Analysis of the Mechanical Behaviour of a Tube Confined within a Granular Medium

Abstract

Abstract: Understanding the mechanical behaviour of confined cylindrical shells is essential for the long-term stability of geotechnical structures such as buried pipelines and well casings. These structures often experience lateral loading when embedded in granular materials or rock, resulting in complex solid-to-solid interactions. This study investigates the stability of a metallic tube confined within such media through a combination of experimental and numerical approaches. A laboratory-scale test setup was developed to conduct controlled experiments on instrumented metallic tubes.
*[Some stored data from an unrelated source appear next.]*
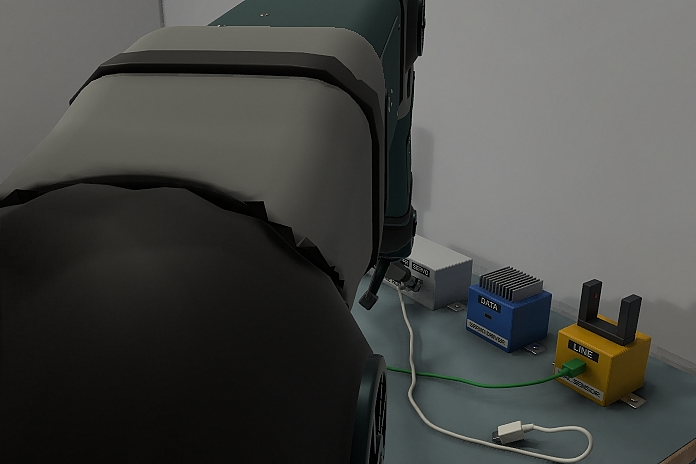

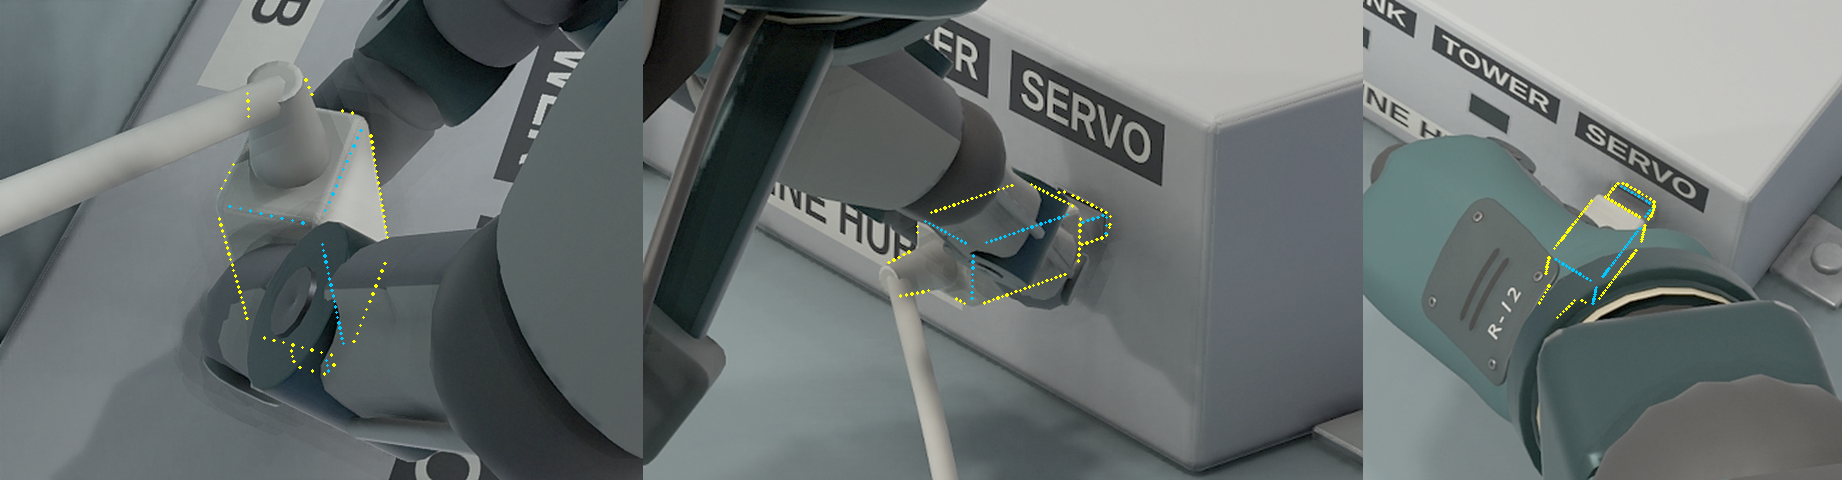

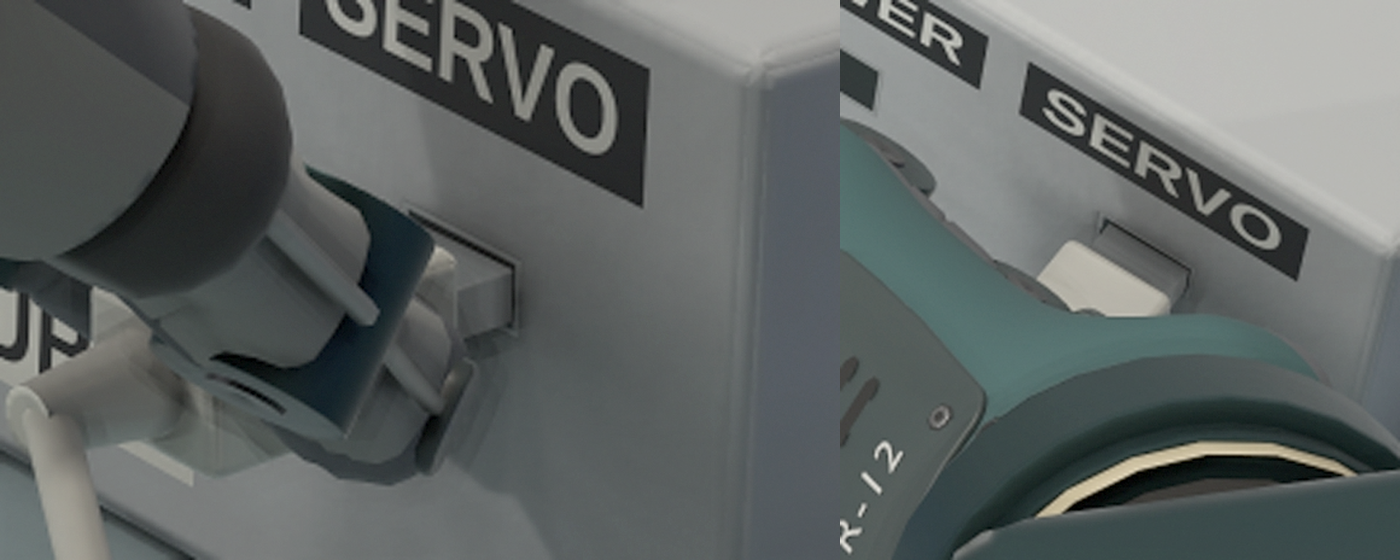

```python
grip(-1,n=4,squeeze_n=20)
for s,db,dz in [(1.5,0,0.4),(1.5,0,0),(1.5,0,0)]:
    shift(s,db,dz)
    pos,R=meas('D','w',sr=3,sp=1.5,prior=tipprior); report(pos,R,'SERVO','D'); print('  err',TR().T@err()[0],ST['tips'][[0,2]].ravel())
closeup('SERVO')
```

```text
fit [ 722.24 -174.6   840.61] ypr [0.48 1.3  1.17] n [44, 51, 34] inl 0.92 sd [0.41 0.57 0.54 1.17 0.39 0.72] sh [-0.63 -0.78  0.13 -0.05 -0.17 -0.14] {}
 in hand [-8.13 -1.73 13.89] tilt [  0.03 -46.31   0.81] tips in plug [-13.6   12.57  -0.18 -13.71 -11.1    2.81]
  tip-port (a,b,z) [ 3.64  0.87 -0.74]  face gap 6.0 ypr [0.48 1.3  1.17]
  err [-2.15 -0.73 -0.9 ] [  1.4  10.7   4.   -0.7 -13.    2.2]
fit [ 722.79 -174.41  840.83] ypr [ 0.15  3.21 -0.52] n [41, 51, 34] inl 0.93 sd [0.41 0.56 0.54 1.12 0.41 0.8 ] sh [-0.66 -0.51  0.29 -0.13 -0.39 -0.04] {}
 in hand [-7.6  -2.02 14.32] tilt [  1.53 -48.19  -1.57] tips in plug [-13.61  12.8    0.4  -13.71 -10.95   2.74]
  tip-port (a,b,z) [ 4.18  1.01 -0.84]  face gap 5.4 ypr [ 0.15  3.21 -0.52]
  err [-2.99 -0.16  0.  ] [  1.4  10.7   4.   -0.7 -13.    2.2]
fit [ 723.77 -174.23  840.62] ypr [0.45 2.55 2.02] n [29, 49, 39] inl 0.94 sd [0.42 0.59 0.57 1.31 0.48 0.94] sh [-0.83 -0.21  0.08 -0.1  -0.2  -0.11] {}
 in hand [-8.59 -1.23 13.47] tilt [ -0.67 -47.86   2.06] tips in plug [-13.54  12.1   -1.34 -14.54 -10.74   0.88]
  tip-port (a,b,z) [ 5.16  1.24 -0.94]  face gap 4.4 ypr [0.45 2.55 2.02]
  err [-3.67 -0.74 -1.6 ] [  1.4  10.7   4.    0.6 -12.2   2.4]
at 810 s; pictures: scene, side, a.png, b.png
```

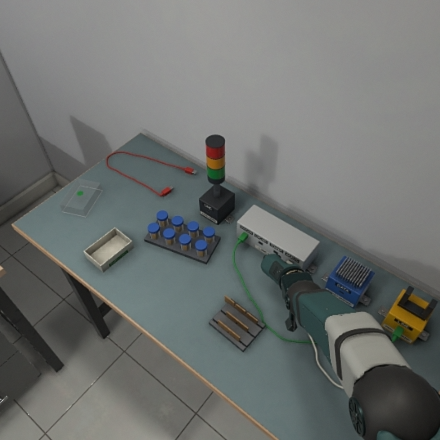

The setup enabled the determination of the critical buckling pressure, identification of post-buckling stability loss, and monitoring of local deformations leading to failure. The study revealed that both nature (homogeneous vs. bi-material) and the stiffness of the confining medium significantly influence the critical buckling pressure and the angular extension of the single-lobe deformation pattern. Complementary finite element simulations were performed to interpret the experimental findings. The numerical results showed excellent agreement with the experimental data, validating the modelling approach. Simulations further provided detailed insights into the initiation and evolution of buckling prior to structural instability under increasing lateral confinement. These findings contribute to a deeper understanding of confined shell behaviour and have practical implications for the design and assessment of underground tubular structures.